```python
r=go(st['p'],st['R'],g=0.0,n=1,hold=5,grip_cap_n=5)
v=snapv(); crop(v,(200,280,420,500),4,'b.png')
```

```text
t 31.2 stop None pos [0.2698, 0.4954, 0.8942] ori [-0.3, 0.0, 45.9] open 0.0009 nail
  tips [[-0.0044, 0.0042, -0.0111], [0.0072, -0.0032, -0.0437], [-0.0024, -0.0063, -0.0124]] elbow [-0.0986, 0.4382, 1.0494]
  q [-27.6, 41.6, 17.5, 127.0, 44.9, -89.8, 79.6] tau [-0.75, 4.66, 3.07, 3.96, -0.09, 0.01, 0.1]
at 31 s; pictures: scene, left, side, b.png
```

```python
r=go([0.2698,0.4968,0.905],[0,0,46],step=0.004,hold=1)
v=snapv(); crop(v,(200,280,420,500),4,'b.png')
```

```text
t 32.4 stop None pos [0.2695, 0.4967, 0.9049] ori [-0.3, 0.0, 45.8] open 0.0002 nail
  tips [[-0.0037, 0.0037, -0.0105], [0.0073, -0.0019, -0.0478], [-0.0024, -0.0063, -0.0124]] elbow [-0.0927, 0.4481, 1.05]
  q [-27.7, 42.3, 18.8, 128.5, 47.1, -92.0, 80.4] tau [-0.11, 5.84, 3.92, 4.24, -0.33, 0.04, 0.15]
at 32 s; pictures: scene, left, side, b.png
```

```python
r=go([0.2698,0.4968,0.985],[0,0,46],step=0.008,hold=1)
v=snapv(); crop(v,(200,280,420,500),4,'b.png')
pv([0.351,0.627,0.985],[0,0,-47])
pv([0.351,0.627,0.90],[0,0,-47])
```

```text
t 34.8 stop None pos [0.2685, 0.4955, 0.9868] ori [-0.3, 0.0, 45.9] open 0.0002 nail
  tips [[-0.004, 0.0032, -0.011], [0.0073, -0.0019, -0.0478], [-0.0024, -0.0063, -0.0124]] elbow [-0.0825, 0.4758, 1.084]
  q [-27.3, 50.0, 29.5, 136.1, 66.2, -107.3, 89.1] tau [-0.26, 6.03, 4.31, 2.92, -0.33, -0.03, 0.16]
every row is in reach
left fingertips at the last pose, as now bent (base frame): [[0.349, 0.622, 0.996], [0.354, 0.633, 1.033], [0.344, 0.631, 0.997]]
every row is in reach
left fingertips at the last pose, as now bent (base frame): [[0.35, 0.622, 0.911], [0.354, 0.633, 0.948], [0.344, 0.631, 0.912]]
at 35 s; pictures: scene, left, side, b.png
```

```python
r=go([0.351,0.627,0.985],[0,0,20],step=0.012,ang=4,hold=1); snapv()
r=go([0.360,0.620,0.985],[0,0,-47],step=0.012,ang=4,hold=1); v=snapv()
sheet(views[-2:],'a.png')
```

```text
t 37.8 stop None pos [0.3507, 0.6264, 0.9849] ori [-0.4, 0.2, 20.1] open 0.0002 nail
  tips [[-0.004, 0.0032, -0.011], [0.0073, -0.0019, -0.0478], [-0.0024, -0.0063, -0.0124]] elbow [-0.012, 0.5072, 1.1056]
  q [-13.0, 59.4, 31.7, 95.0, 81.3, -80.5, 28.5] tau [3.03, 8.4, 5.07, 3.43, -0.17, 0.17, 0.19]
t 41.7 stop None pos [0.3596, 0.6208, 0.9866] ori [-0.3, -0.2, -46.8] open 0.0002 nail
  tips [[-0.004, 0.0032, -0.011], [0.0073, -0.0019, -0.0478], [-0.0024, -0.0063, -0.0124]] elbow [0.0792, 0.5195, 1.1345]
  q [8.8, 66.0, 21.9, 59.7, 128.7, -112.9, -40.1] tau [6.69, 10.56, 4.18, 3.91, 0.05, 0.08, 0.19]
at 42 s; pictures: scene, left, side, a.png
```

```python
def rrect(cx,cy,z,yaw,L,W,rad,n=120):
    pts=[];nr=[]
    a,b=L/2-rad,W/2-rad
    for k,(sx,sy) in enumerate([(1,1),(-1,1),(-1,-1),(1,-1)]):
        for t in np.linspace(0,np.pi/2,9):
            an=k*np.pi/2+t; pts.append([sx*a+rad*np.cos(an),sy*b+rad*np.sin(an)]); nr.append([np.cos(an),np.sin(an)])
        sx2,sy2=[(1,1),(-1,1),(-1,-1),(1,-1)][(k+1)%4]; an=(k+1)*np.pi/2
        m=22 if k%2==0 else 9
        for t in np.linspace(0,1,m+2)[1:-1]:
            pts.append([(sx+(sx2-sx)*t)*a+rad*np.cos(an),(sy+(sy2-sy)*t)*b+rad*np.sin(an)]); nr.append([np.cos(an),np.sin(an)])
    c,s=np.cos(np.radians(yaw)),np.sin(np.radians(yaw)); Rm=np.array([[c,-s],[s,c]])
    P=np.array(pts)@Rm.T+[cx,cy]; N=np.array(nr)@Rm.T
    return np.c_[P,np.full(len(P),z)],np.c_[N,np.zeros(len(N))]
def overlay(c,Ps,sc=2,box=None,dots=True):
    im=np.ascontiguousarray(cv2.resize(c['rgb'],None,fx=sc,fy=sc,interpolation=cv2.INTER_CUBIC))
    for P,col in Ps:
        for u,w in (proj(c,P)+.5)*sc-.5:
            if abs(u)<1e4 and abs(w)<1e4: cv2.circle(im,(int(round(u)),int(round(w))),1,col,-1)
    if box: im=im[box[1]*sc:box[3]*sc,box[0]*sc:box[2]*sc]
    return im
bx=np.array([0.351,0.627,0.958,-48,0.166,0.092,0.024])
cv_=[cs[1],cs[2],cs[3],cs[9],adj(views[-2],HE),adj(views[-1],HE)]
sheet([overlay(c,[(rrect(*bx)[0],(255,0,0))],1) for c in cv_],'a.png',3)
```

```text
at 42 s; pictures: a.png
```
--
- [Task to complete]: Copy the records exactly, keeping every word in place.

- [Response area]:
```python
r=go(st['p'],st['R'],g=0.0,n=1,hold=5,grip_cap_n=5)
v=snapv(); crop(v,(200,280,420,500),4,'b.png')
```

```text
t 31.2 stop None pos [0.2698, 0.4954, 0.8942] ori [-0.3, 0.0, 45.9] open 0.0009 nail
  tips [[-0.0044, 0.0042, -0.0111], [0.0072, -0.0032, -0.0437], [-0.0024, -0.0063, -0.0124]] elbow [-0.0986, 0.4382, 1.0494]
  q [-27.6, 41.6, 17.5, 127.0, 44.9, -89.8, 79.6] tau [-0.75, 4.66, 3.07, 3.96, -0.09, 0.01, 0.1]
at 31 s; pictures: scene, left, side, b.png
```

```python
r=go([0.2698,0.4968,0.905],[0,0,46],step=0.004,hold=1)
v=snapv(); crop(v,(200,280,420,500),4,'b.png')
```

```text
t 32.4 stop None pos [0.2695, 0.4967, 0.9049] ori [-0.3, 0.0, 45.8] open 0.0002 nail
  tips [[-0.0037, 0.0037, -0.0105], [0.0073, -0.0019, -0.0478], [-0.0024, -0.0063, -0.0124]] elbow [-0.0927, 0.4481, 1.05]
  q [-27.7, 42.3, 18.8, 128.5, 47.1, -92.0, 80.4] tau [-0.11, 5.84, 3.92, 4.24, -0.33, 0.04, 0.15]
at 32 s; pictures: scene, left, side, b.png
```

```python
r=go([0.2698,0.4968,0.985],[0,0,46],step=0.008,hold=1)
v=snapv(); crop(v,(200,280,420,500),4,'b.png')
pv([0.351,0.627,0.985],[0,0,-47])
pv([0.351,0.627,0.90],[0,0,-47])
```

```text
t 34.8 stop None pos [0.2685, 0.4955, 0.9868] ori [-0.3, 0.0, 45.9] open 0.0002 nail
  tips [[-0.004, 0.0032, -0.011], [0.0073, -0.0019, -0.0478], [-0.0024, -0.0063, -0.0124]] elbow [-0.0825, 0.4758, 1.084]
  q [-27.3, 50.0, 29.5, 136.1, 66.2, -107.3, 89.1] tau [-0.26, 6.03, 4.31, 2.92, -0.33, -0.03, 0.16]
every row is in reach
left fingertips at the last pose, as now bent (base frame): [[0.349, 0.622, 0.996], [0.354, 0.633, 1.033], [0.344, 0.631, 0.997]]
every row is in reach
left fingertips at the last pose, as now bent (base frame): [[0.35, 0.622, 0.911], [0.354, 0.633, 0.948], [0.344, 0.631, 0.912]]
at 35 s; pictures: scene, left, side, b.png
```

```python
r=go([0.351,0.627,0.985],[0,0,20],step=0.012,ang=4,hold=1); snapv()
r=go([0.360,0.620,0.985],[0,0,-47],step=0.012,ang=4,hold=1); v=snapv()
sheet(views[-2:],'a.png')
```

```text
t 37.8 stop None pos [0.3507, 0.6264, 0.9849] ori [-0.4, 0.2, 20.1] open 0.0002 nail
  tips [[-0.004, 0.0032, -0.011], [0.0073, -0.0019, -0.0478], [-0.0024, -0.0063, -0.0124]] elbow [-0.012, 0.5072, 1.1056]
  q [-13.0, 59.4, 31.7, 95.0, 81.3, -80.5, 28.5] tau [3.03, 8.4, 5.07, 3.43, -0.17, 0.17, 0.19]
t 41.7 stop None pos [0.3596, 0.6208, 0.9866] ori [-0.3, -0.2, -46.8] open 0.0002 nail
  tips [[-0.004, 0.0032, -0.011], [0.0073, -0.0019, -0.0478], [-0.0024, -0.0063, -0.0124]] elbow [0.0792, 0.5195, 1.1345]
  q [8.8, 66.0, 21.9, 59.7, 128.7, -112.9, -40.1] tau [6.69, 10.56, 4.18, 3.91, 0.05, 0.08, 0.19]
at 42 s; pictures: scene, left, side, a.png
```

```python
def rrect(cx,cy,z,yaw,L,W,rad,n=120):
    pts=[];nr=[]
    a,b=L/2-rad,W/2-rad
    for k,(sx,sy) in enumerate([(1,1),(-1,1),(-1,-1),(1,-1)]):
        for t in np.linspace(0,np.pi/2,9):
            an=k*np.pi/2+t; pts.append([sx*a+rad*np.cos(an),sy*b+rad*np.sin(an)]); nr.append([np.cos(an),np.sin(an)])
        sx2,sy2=[(1,1),(-1,1),(-1,-1),(1,-1)][(k+1)%4]; an=(k+1)*np.pi/2
        m=22 if k%2==0 else 9
        for t in np.linspace(0,1,m+2)[1:-1]:
            pts.append([(sx+(sx2-sx)*t)*a+rad*np.cos(an),(sy+(sy2-sy)*t)*b+rad*np.sin(an)]); nr.append([np.cos(an),np.sin(an)])
    c,s=np.cos(np.radians(yaw)),np.sin(np.radians(yaw)); Rm=np.array([[c,-s],[s,c]])
    P=np.array(pts)@Rm.T+[cx,cy]; N=np.array(nr)@Rm.T
    return np.c_[P,np.full(len(P),z)],np.c_[N,np.zeros(len(N))]
def overlay(c,Ps,sc=2,box=None,dots=True):
    im=np.ascontiguousarray(cv2.resize(c['rgb'],None,fx=sc,fy=sc,interpolation=cv2.INTER_CUBIC))
    for P,col in Ps:
        for u,w in (proj(c,P)+.5)*sc-.5:
            if abs(u)<1e4 and abs(w)<1e4: cv2.circle(im,(int(round(u)),int(round(w))),1,col,-1)
    if box: im=im[box[1]*sc:box[3]*sc,box[0]*sc:box[2]*sc]
    return im
bx=np.array([0.351,0.627,0.958,-48,0.166,0.092,0.024])
cv_=[cs[1],cs[2],cs[3],cs[9],adj(views[-2],HE),adj(views[-1],HE)]
sheet([overlay(c,[(rrect(*bx)[0],(255,0,0))],1) for c in cv_],'a.png',3)
```

```text
at 42 s; pictures: a.png
```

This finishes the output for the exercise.